In the center of the crowd something flashed, and when the burst of pinkish light faded, there stood a figure in a red bodysuit—and wearing a red full-face mask.
The disguise was undoubtedly hand-made and showed some expert tailoring, but there was no way Dipper wouldn't recognize Mabel.
"Hi, guys!" yelled his sister. "Whoa! It's like we're not twins, we're twenty-plets! Aw, you look so cute! Gotta give you a hug!"
"No!" Dipper yelled.
But Mabel had already grabbed the Dipper nearest her and had thrown her arms around him. "What are you, about thirteen?"
"Fourteen!" the startled Dipper yelped. "Uh—are you—"
"I'm the Mysterious Stranger! Hey, look straight at me! Nope, you're OK. You sit down and stay down until I tell you to get up. Gotta keep track!"

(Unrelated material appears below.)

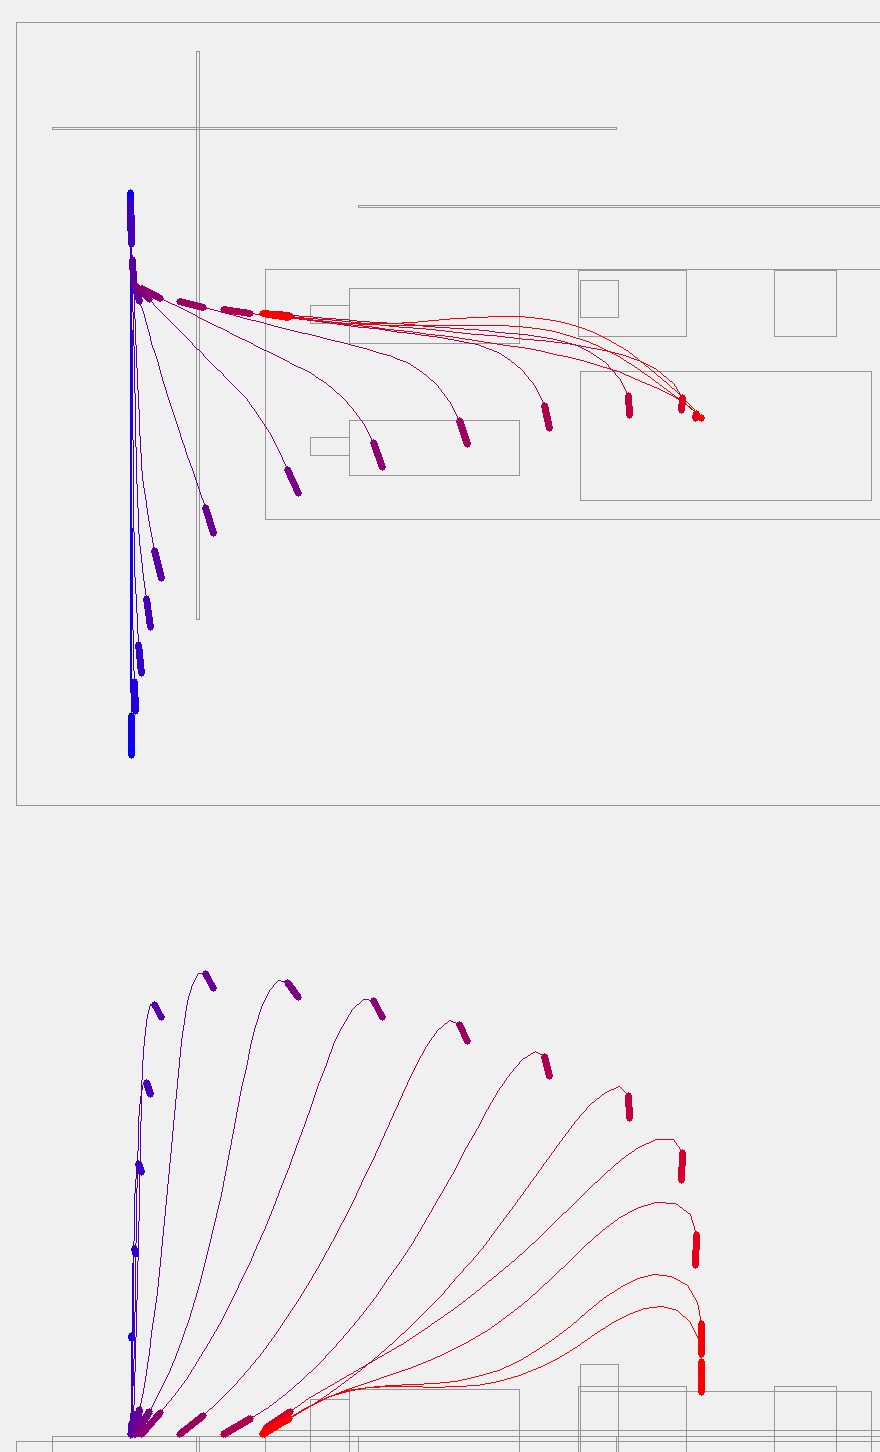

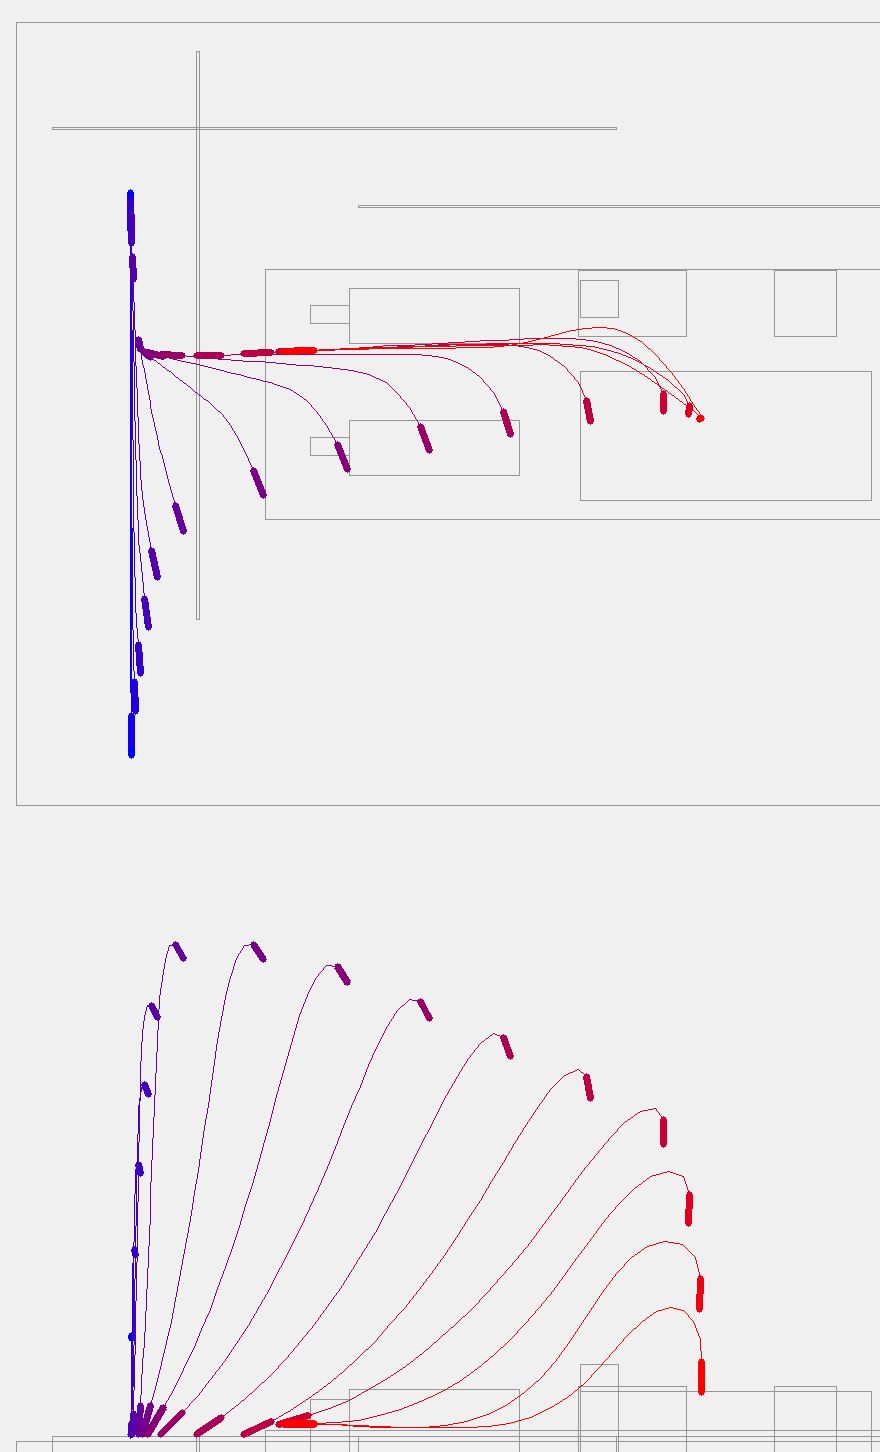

Somehow Mabel could pass through the invisible barriers that kept the Dippers separated. She made her way toward him, hugging and looking at each duplicate until she reached him. When she got close, she said, "Look at me. OK, clear." She murmured softly, "You're my Dipper, aren't you?"
"Yeah, I think so."
She whispered in his ear: "What's a weakness of the Gnomes?"
He whispered back, "Leaf-blowers and dog whistles."
"And after an A-S-H?"
"Two pats."
"Let me clear these others. Grunkle Ford says we have about seventeen minutes."
Which worked out to roughly one minute per duplicate. Mabel made her way down another row, then headed away, toward the younger Dippers. As far as Dipper could tell—it was hazy here, though not crowded with gray-scale bits of the real world, like the Mindscape—the final row of four, maybe six, figures were the twelve-year-olds.
Mabel hugged two, then finished up the row. She went back to the second one in that row and threw him to the ground. "Hey, no!" he screamed, then laughed hysterically as she aggressively tickled him. "Stop it!" wailed the Dipper.
"Then get out of him!"
"You're spoiling everything!"
"This summer's your last chance!" Mabel yelled. "I'm bigger and stronger! Give it up, Bipper!"
From somewhere overhead a beam of searing light hit the struggling pair—and then Dipper saw a glowing yellow triangle somersaulting through the air.
Mabel jumped away and came running. "I gotta get to you! Signal me!"
Dipper stood and she threw herself on him. "Get ready, this may hurt!"
Staggering under the impact, Dipper asked, "What—?"
And then it felt as if all his bones had broken at the same instant.